É completamente falso que o PS não tenha participado ativamente no processo legislativo que consagrou a abertura da televisão à iniciativa privada.

Cavaco Silva gosta de reivindicar apenas para os governos que liderou os méritos da abertura da televisão à iniciativa privada. Já o fez em várias ocasiões, mas desta vez, num artigo há dias publicado no Observador, vai mais longe ao referir que a “gostaria de ter feito com o PS” e que essa reforma “foi uma das mais marcantes” das suas maiorias absolutas.

Dizia Goebbels, ministro nazi da Propaganda, que “uma mentira mil vezes repetida torna-se verdade”. Para evitar esse risco, relembremos a verdade dos factos:

  1. A abertura da televisão à iniciativa privada em Portugal decorreu da revisão constitucional de 1989. Na votação relativa à nova redação do artigo 38.º, n.º 7, que permitia a televisão privada, registou-se uma unanimidade dos deputados. No processo de revisão constitucional, PS, PSD e CDS tinham proposto a eliminação da norma que vedava a propriedade privada de televisão.
  2. A norma da Constituição de 1976, revogada em 1989, que estipulava que a televisão não podia ser “objecto de propriedade privadafora aprovada, em 29 de agosto de 1975, por todos os partidos, com apenas uma abstenção do deputado Marcelo Rebelo de Sousa, que antes defendera que a televisão deveria ser objeto de “propriedade de empresa pública autónoma.
  3. O debate no espaço público sobre o fim do monopólio do Estado na televisão começara anos antes da revisão de 1989. Depois de, em 1982, o PSD defender a atribuição de um canal televisivo à Igreja Católica, no programa do Governo do mesmo partido, em 1985, era referido que se pretendia atribuir “a concessão da exploração, total ou parcial, de um canal de televisão à iniciativa privada, acautelando, contudo, a preservação de valores essenciais, o que, prevalentemente” - acrescentava-se, apontava para que o beneficiário da concessão viesse “a ser a Igreja Católica”. O PS opor-se-ia a esta proposta, sublinhando a sua inconstitucionalidade, mas, em diversas ocasiões – declarações de Mário Soares no início de 1985, projeto de Lei de Bases dos Meios Áudio-Visuais apresentado pelos socialistas em 1986 e o Programa de Governo para as eleições de 1987, entre vários exemplos, os socialistas demonstrariam um evidente apoio à consagração da televisão privada. O primeiro projeto de lei que previa a abertura da televisão à iniciativa privada, sem que se visasse, pelo menos explicitamente, como antes, a concessão de um canal à Igreja Católica, foi apresentado pelo CDS em março de 1984, mas seria reprovado por maioria e considerado como contrário à Constituição.
  4. Publicada a lei constitucional de 1989, que eliminava a norma que vedava a propriedade privada de televisão, o primeiro projeto de lei que visava a regulamentação da forma de abertura a operadores privados foi apresentado pelo PS, ainda em 1989. A nova Lei da Televisão (Lei n.º 58/90), consagrando essa mudança, seria aprovada em julho de 1990, com os votos favoráveis, entre outros, do PS e do PSD.

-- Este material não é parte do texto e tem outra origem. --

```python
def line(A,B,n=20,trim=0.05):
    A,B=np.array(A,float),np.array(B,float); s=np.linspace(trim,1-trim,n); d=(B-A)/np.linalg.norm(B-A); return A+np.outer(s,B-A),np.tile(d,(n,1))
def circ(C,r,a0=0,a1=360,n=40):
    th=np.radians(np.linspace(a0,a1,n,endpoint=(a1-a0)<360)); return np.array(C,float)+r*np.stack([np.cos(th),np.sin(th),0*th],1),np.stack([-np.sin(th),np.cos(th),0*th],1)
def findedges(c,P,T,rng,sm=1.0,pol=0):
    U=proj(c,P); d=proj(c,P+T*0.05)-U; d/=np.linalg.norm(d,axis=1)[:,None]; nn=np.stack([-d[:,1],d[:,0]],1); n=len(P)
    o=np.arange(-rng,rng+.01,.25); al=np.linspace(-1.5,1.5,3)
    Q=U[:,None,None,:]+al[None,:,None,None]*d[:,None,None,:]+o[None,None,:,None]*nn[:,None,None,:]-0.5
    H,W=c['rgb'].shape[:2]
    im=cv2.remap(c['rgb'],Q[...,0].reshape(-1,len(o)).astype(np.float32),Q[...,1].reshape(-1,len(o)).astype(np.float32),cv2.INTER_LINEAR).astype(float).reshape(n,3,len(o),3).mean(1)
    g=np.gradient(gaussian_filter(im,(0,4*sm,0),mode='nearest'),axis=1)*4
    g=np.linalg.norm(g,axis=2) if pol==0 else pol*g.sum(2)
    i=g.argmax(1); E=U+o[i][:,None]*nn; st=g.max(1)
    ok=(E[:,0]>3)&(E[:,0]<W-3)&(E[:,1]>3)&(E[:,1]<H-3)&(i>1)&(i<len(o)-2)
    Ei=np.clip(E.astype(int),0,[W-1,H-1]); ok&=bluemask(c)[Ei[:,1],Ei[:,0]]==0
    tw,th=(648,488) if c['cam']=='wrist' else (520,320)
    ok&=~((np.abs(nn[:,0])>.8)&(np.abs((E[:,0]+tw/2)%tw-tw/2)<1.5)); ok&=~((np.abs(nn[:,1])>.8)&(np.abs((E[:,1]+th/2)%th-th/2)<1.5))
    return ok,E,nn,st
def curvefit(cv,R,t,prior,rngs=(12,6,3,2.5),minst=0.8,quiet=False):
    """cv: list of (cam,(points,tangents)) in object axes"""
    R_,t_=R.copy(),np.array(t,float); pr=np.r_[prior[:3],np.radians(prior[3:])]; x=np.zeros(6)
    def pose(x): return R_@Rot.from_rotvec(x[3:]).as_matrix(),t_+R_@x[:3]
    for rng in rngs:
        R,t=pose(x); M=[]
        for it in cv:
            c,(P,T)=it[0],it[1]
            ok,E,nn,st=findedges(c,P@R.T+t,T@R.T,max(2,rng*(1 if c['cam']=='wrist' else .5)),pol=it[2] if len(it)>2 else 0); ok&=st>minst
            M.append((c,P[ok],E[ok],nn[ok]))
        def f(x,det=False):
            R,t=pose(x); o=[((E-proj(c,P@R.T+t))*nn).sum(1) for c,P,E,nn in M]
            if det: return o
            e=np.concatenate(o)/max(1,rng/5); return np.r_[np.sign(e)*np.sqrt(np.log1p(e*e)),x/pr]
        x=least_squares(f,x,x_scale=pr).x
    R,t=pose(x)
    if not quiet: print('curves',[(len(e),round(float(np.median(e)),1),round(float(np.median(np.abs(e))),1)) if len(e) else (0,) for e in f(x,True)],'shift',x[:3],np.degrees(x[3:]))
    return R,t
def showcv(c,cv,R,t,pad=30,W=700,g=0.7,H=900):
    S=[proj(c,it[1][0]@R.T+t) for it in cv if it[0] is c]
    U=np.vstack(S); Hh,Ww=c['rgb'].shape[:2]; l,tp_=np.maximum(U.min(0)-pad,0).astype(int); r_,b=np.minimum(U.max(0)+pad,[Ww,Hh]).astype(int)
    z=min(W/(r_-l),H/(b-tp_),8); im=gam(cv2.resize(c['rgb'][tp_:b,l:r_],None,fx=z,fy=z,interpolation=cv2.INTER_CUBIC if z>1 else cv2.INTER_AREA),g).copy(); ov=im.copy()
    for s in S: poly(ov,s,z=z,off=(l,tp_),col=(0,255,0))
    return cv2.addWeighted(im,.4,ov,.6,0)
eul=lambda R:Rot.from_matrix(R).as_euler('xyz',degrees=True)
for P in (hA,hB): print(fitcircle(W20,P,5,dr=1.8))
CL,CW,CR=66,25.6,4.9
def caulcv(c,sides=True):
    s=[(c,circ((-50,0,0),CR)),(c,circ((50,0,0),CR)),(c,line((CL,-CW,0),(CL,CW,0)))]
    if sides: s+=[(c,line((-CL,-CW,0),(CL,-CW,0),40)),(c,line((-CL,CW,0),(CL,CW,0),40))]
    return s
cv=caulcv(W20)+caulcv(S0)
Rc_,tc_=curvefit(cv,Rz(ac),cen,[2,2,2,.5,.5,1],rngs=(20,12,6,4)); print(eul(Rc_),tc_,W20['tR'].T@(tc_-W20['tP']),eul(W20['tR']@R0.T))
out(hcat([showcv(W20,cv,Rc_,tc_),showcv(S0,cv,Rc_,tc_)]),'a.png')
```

É, pois, completamente falso que o PS não tenha participado ativamente no processo legislativo que consagrou a abertura da televisão à iniciativa privada, apoiando e participando na imprescindível modificação do quadro constitucional e legislativo, quando ela foi desencadeada a partir de 1989. Aliás, no quadro europeu, a maior parte dos países permitiu a televisão privada, terminando com o monopólio do operador público, entre 1987 e 1994. Com a alteração do quadro legislativo, seguido do processo de licenciamento dos novos operadores acompanhado então pela Alta Autoridade para a Comunicação Social, o início das emissões privadas em 1992 situa o nosso país, nesse domínio, na média europeia.